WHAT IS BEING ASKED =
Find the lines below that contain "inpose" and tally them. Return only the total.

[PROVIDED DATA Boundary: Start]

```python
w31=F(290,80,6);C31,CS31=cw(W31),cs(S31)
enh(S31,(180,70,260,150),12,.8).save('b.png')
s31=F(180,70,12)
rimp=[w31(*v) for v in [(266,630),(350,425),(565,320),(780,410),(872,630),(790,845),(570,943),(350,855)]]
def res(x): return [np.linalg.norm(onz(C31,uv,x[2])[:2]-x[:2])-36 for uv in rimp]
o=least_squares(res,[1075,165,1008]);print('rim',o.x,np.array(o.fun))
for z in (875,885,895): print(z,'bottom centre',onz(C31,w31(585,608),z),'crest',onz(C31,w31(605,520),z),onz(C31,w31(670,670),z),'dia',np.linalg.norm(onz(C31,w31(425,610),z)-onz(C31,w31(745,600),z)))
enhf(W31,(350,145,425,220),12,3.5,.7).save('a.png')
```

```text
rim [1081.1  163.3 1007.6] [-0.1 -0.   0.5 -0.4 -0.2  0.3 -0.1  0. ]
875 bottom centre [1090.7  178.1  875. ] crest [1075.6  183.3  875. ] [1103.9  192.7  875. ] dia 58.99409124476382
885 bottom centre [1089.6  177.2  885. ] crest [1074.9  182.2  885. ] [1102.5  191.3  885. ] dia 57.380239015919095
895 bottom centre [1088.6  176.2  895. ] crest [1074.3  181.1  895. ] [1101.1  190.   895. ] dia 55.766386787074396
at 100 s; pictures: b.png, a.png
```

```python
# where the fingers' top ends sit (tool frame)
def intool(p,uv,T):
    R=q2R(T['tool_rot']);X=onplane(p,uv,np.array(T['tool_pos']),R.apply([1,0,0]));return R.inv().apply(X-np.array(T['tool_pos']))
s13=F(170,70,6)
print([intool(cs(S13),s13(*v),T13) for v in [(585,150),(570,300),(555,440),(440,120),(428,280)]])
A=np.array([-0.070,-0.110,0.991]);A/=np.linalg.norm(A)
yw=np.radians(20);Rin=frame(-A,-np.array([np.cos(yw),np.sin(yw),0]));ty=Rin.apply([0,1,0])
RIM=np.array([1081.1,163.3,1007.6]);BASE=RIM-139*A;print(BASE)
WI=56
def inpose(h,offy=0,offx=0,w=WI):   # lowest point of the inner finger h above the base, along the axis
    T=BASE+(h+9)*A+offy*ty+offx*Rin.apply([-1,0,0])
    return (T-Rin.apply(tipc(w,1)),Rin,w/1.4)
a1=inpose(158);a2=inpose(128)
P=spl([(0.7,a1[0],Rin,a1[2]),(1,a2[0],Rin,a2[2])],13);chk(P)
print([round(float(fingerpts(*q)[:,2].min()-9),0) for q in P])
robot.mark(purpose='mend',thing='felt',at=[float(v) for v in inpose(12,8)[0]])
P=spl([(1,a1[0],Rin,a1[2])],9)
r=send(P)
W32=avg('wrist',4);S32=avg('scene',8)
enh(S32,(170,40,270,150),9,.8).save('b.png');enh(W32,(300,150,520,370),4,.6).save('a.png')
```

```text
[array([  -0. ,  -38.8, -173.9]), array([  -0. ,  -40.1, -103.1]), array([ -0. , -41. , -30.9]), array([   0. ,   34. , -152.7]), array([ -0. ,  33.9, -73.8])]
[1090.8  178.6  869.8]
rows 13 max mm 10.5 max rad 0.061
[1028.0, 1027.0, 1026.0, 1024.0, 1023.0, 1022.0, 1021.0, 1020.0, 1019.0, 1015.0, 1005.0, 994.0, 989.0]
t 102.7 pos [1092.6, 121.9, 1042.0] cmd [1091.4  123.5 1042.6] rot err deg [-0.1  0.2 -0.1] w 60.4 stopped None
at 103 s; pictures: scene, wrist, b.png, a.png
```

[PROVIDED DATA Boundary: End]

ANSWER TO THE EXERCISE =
3